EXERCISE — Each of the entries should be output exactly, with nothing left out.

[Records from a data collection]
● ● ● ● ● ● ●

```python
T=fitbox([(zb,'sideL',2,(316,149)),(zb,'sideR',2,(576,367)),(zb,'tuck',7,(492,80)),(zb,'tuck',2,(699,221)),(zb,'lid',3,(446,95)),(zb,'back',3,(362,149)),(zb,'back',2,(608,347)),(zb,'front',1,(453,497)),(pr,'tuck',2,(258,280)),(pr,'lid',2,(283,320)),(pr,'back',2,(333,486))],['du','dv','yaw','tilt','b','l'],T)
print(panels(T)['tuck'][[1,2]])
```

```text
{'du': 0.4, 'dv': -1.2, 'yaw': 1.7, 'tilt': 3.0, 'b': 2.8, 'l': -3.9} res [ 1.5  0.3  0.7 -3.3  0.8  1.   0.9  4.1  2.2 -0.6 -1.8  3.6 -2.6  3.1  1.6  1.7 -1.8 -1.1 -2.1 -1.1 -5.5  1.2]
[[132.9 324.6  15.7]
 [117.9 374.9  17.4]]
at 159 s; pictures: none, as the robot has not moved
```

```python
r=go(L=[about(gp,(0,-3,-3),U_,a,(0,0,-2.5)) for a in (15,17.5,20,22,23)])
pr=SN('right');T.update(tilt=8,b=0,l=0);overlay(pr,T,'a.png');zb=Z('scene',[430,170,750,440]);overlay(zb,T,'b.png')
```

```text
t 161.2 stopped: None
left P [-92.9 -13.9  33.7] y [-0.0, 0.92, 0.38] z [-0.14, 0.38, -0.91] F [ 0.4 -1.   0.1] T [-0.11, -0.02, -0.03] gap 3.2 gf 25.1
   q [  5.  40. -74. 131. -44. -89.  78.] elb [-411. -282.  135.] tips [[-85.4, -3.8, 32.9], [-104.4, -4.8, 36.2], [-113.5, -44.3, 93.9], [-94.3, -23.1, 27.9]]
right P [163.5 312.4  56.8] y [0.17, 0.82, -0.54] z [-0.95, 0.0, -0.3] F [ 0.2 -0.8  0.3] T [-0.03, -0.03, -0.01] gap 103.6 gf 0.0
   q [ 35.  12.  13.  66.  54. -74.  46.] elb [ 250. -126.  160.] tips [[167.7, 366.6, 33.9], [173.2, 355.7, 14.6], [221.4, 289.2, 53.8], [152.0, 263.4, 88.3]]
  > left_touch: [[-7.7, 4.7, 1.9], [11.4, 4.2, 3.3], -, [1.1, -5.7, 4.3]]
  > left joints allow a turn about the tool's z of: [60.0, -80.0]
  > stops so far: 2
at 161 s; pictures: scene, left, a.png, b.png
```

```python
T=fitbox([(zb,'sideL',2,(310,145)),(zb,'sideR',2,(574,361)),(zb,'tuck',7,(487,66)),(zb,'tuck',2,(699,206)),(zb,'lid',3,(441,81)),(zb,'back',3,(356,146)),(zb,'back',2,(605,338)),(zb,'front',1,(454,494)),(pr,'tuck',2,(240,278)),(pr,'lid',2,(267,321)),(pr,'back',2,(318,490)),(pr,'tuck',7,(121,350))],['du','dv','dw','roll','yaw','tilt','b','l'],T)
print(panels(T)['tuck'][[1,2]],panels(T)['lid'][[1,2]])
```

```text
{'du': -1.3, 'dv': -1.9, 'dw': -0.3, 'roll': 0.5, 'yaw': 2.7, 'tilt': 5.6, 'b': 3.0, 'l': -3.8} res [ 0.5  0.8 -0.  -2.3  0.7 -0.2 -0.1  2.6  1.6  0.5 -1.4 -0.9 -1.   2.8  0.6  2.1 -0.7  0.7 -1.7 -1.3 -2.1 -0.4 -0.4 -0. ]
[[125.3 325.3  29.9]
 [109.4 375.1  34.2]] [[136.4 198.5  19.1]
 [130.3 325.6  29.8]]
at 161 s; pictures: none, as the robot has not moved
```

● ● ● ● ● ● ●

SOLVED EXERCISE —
```python
T=fitbox([(zb,'sideL',2,(316,149)),(zb,'sideR',2,(576,367)),(zb,'tuck',7,(492,80)),(zb,'tuck',2,(699,221)),(zb,'lid',3,(446,95)),(zb,'back',3,(362,149)),(zb,'back',2,(608,347)),(zb,'front',1,(453,497)),(pr,'tuck',2,(258,280)),(pr,'lid',2,(283,320)),(pr,'back',2,(333,486))],['du','dv','yaw','tilt','b','l'],T)
print(panels(T)['tuck'][[1,2]])
```

```text
{'du': 0.4, 'dv': -1.2, 'yaw': 1.7, 'tilt': 3.0, 'b': 2.8, 'l': -3.9} res [ 1.5  0.3  0.7 -3.3  0.8  1.   0.9  4.1  2.2 -0.6 -1.8  3.6 -2.6  3.1  1.6  1.7 -1.8 -1.1 -2.1 -1.1 -5.5  1.2]
[[132.9 324.6  15.7]
 [117.9 374.9  17.4]]
at 159 s; pictures: none, as the robot has not moved
```

```python
r=go(L=[about(gp,(0,-3,-3),U_,a,(0,0,-2.5)) for a in (15,17.5,20,22,23)])
pr=SN('right');T.update(tilt=8,b=0,l=0);overlay(pr,T,'a.png');zb=Z('scene',[430,170,750,440]);overlay(zb,T,'b.png')
```

```text
t 161.2 stopped: None
left P [-92.9 -13.9  33.7] y [-0.0, 0.92, 0.38] z [-0.14, 0.38, -0.91] F [ 0.4 -1.   0.1] T [-0.11, -0.02, -0.03] gap 3.2 gf 25.1
   q [  5.  40. -74. 131. -44. -89.  78.] elb [-411. -282.  135.] tips [[-85.4, -3.8, 32.9], [-104.4, -4.8, 36.2], [-113.5, -44.3, 93.9], [-94.3, -23.1, 27.9]]
right P [163.5 312.4  56.8] y [0.17, 0.82, -0.54] z [-0.95, 0.0, -0.3] F [ 0.2 -0.8  0.3] T [-0.03, -0.03, -0.01] gap 103.6 gf 0.0
   q [ 35.  12.  13.  66.  54. -74.  46.] elb [ 250. -126.  160.] tips [[167.7, 366.6, 33.9], [173.2, 355.7, 14.6], [221.4, 289.2, 53.8], [152.0, 263.4, 88.3]]
  > left_touch: [[-7.7, 4.7, 1.9], [11.4, 4.2, 3.3], -, [1.1, -5.7, 4.3]]
  > left joints allow a turn about the tool's z of: [60.0, -80.0]
  > stops so far: 2
at 161 s; pictures: scene, left, a.png, b.png
```

```python
T=fitbox([(zb,'sideL',2,(310,145)),(zb,'sideR',2,(574,361)),(zb,'tuck',7,(487,66)),(zb,'tuck',2,(699,206)),(zb,'lid',3,(441,81)),(zb,'back',3,(356,146)),(zb,'back',2,(605,338)),(zb,'front',1,(454,494)),(pr,'tuck',2,(240,278)),(pr,'lid',2,(267,321)),(pr,'back',2,(318,490)),(pr,'tuck',7,(121,350))],['du','dv','dw','roll','yaw','tilt','b','l'],T)
print(panels(T)['tuck'][[1,2]],panels(T)['lid'][[1,2]])
```

```text
{'du': -1.3, 'dv': -1.9, 'dw': -0.3, 'roll': 0.5, 'yaw': 2.7, 'tilt': 5.6, 'b': 3.0, 'l': -3.8} res [ 0.5  0.8 -0.  -2.3  0.7 -0.2 -0.1  2.6  1.6  0.5 -1.4 -0.9 -1.   2.8  0.6  2.1 -0.7  0.7 -1.7 -1.3 -2.1 -0.4 -0.4 -0. ]
[[125.3 325.3  29.9]
 [109.4 375.1  34.2]] [[136.4 198.5  19.1]
 [130.3 325.6  29.8]]
at 161 s; pictures: none, as the robot has not moved
```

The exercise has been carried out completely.